Marco Calliero si è occupato dell’Ospedale Grande degli Infermi. «I problemi di storia ospedaliera sono importanti negli studi storici, in particolare il rapporto tra le beneficienze e quelle cure che passeranno in carico non solo più alla Chiesa ma allo Stato». Daniele Ormezzano è conservatore del Museo di Storia Naturale di Torino, incredibilmente ancora chiuso al pubblico. «Grande esperto di araldica», si è occupato delle famiglie nobiliari ma «ha promesso di andare a caccia di stemmi ed iscrizioni». Maurizia Camurani, insegnante di scienze umane, è venuta da Modena per presentare il suo studio su Adele Woena, giornalista e scrittrice pinerolese nata nel 1833 e trasferitasi a quarant’anni a Modena, a motivo del fratello cadetto all’Accademia Militare.
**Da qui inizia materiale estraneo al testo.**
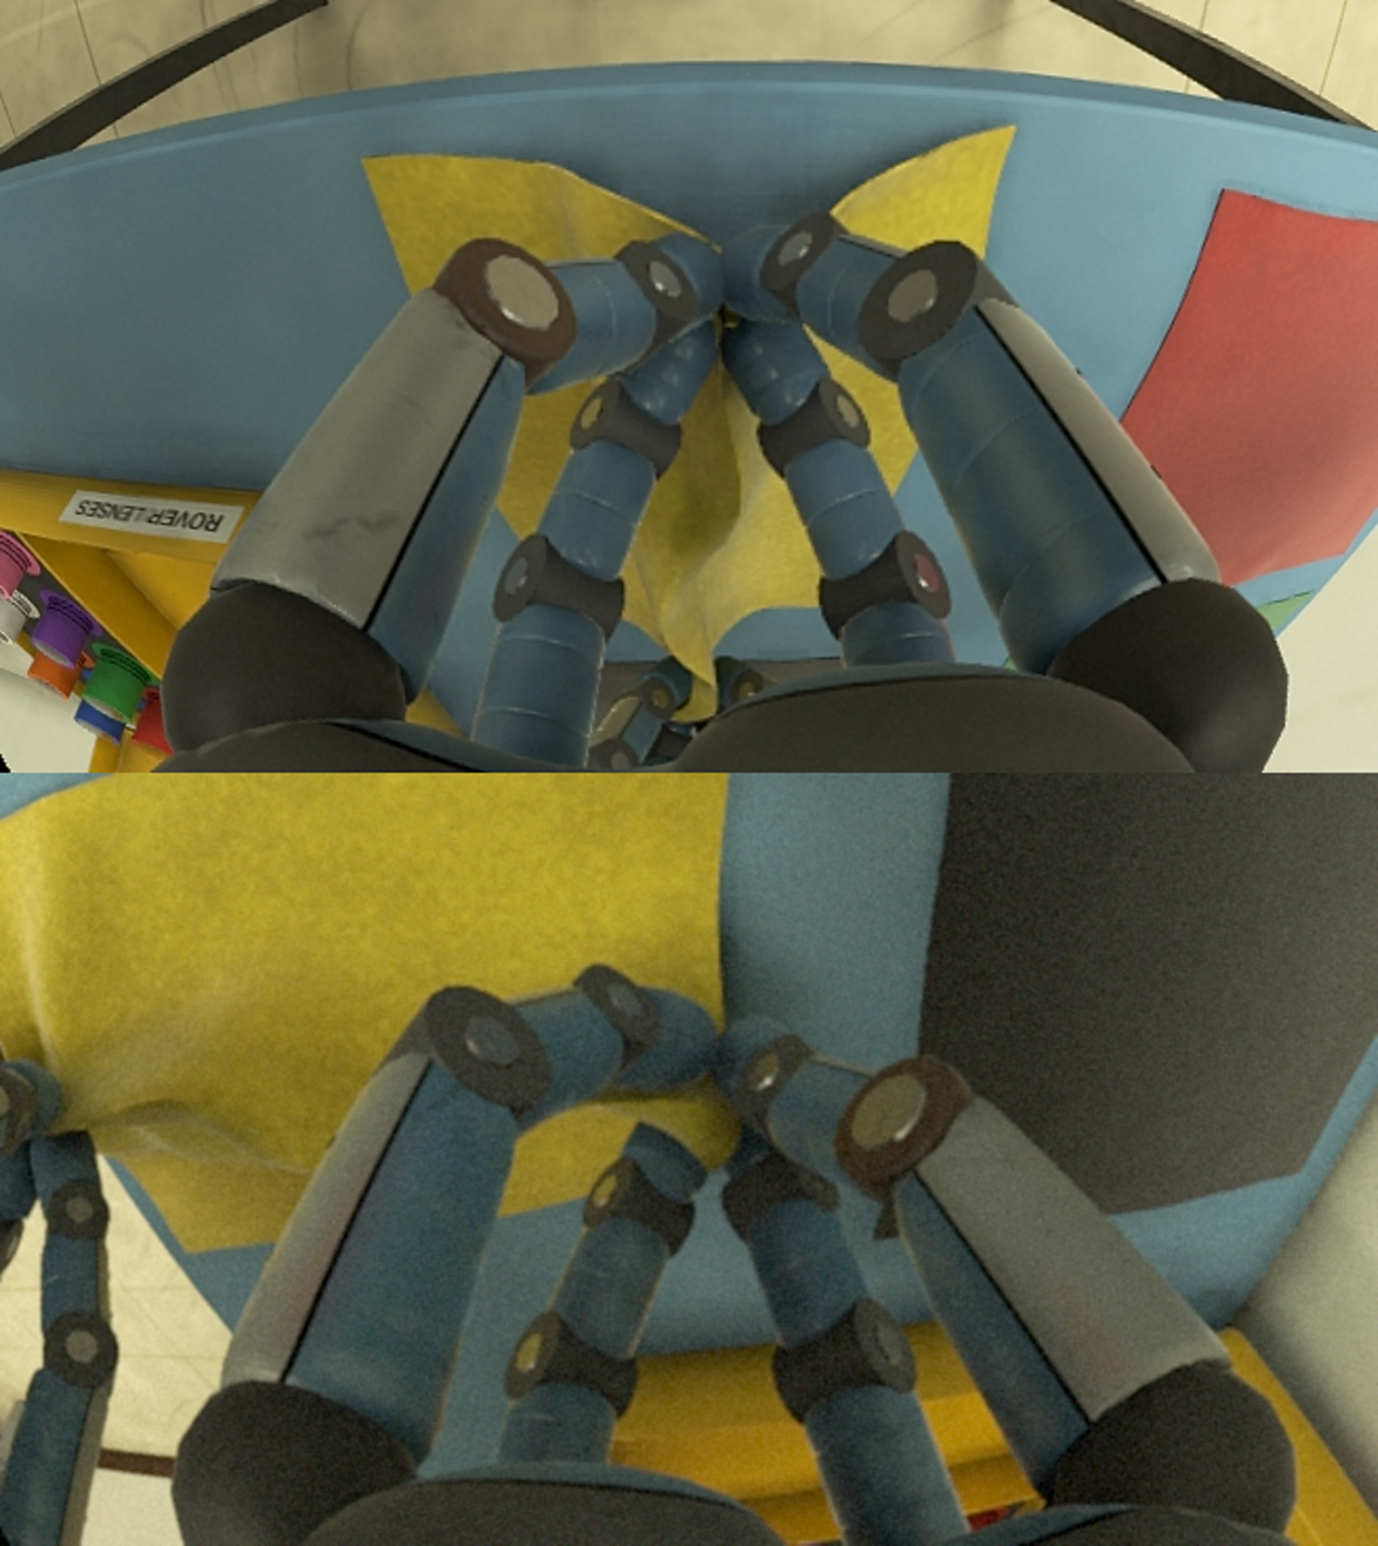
Fondò nel 1872, “L’Aurora”, «rivista mensile per l’educazione femminile». Il suo pezzo, presente in ogni numero, è una «chiacchierata di famiglia». Rivela una personalità eclettica con interessi di letteratura, poesia, moda, scienza, astronomia, geologia, «faceva delle scalate sin da quando era giovane». In un articolo estivo, il suo ricordo “corre alla diletta Pinerolo, attraverso la pittoresca valle del Chisone, si ferma all’Abbadia” e poi ricorda Pinasca, Perosa, Fenestrelle, l’Assietta.

Giancarlo Libert e Silvana Neumann studiano Costanzo Ferrero, il primo cappellano della colonia S. Carlo di S. Lorenzo di Santa Fé. Andrea Balbo nota che nella “progettanda” storia pinerolese occorre dedicare un capitolo ai problemi delle migrazioni. Margherita Drago ha rielaborato il suo intervento al Salone dei Cavalieri sulla “Pinerolo di Federico Caprilli”. Di grande interesse le note di Tonino Rivolo sul card. Pietro Boetto di Vigone, arcivescovo di Genova dal 1938, insignito nel 2017 del titolo di “Giusto tra le nazioni” dallo Yad Vashem di Gerusalemme. La medaglia è stata consegnata ai discendenti attualmente residenti a Riva di Pinerolo. Andrea Balbo ha curato un contributo sulla ripubblicazione della tesi di laurea in storia sostenuta da Tullio Contino nel 1953 sulle relazioni diplomatiche a proposito di valdesi tra Piemonte, Inghilterra, Svizzera e Stati tedeschi tra Cinquecento e Seicento.

L’anno prossimo si pubblicheranno gli atti dei convegni appena celebrati (“Storici e storie di Pinerolo. Un bilancio storiografico per una nuova storia del Pinerolese” e “Tutela, conservazione e valorizzazione dei Beni Acaia in Piemonte”), anche l’incontro di giugno a Cavour. Esorta tutti a inviare contributi al comitato scientifico che darà parere sulla pubblicabilità. Si confermano gli appuntamenti di primavera e autunno 2019 nella sede della Pro Loco. Si segnali qualsiasi tipo di ritrovamento di documenti d’archivio. «Capire qualcosa di più del nostro territorio, aiutare gli altri a capirlo e valorizzare quello che abbiamo» rappresentano lo scopo ultimo della Società Storica Pinerolese.